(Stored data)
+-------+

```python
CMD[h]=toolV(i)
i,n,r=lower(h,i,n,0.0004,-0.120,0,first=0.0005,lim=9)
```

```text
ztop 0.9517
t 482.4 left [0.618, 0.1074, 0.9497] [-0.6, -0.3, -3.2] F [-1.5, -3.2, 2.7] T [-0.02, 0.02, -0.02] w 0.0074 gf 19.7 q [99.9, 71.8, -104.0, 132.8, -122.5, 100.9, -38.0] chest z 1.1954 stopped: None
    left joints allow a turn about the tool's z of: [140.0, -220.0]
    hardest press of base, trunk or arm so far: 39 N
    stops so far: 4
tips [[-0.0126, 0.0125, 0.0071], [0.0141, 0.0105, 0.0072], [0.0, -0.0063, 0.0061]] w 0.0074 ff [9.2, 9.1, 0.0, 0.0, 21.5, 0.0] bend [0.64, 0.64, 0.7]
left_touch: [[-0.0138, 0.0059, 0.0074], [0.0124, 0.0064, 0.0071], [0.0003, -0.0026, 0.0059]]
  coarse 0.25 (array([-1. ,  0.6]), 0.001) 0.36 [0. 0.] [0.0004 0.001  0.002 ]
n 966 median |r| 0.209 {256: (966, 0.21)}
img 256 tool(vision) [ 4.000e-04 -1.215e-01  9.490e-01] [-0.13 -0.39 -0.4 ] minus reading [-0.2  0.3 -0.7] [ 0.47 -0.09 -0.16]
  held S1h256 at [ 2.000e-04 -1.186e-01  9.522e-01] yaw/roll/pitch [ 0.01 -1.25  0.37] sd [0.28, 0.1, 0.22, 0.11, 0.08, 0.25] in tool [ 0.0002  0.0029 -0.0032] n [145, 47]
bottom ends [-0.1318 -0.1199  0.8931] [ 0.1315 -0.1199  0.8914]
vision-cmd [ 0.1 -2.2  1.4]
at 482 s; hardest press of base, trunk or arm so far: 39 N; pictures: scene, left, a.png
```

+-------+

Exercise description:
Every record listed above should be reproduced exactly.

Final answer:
```python
CMD[h]=toolV(i)
i,n,r=lower(h,i,n,0.0004,-0.120,0,first=0.0005,lim=9)
```

```text
ztop 0.9517
t 482.4 left [0.618, 0.1074, 0.9497] [-0.6, -0.3, -3.2] F [-1.5, -3.2, 2.7] T [-0.02, 0.02, -0.02] w 0.0074 gf 19.7 q [99.9, 71.8, -104.0, 132.8, -122.5, 100.9, -38.0] chest z 1.1954 stopped: None
    left joints allow a turn about the tool's z of: [140.0, -220.0]
    hardest press of base, trunk or arm so far: 39 N
    stops so far: 4
tips [[-0.0126, 0.0125, 0.0071], [0.0141, 0.0105, 0.0072], [0.0, -0.0063, 0.0061]] w 0.0074 ff [9.2, 9.1, 0.0, 0.0, 21.5, 0.0] bend [0.64, 0.64, 0.7]
left_touch: [[-0.0138, 0.0059, 0.0074], [0.0124, 0.0064, 0.0071], [0.0003, -0.0026, 0.0059]]
  coarse 0.25 (array([-1. ,  0.6]), 0.001) 0.36 [0. 0.] [0.0004 0.001  0.002 ]
n 966 median |r| 0.209 {256: (966, 0.21)}
img 256 tool(vision) [ 4.000e-04 -1.215e-01  9.490e-01] [-0.13 -0.39 -0.4 ] minus reading [-0.2  0.3 -0.7] [ 0.47 -0.09 -0.16]
  held S1h256 at [ 2.000e-04 -1.186e-01  9.522e-01] yaw/roll/pitch [ 0.01 -1.25  0.37] sd [0.28, 0.1, 0.22, 0.11, 0.08, 0.25] in tool [ 0.0002  0.0029 -0.0032] n [145, 47]
bottom ends [-0.1318 -0.1199  0.8931] [ 0.1315 -0.1199  0.8914]
vision-cmd [ 0.1 -2.2  1.4]
at 482 s; hardest press of base, trunk or arm so far: 39 N; pictures: scene, left, a.png
```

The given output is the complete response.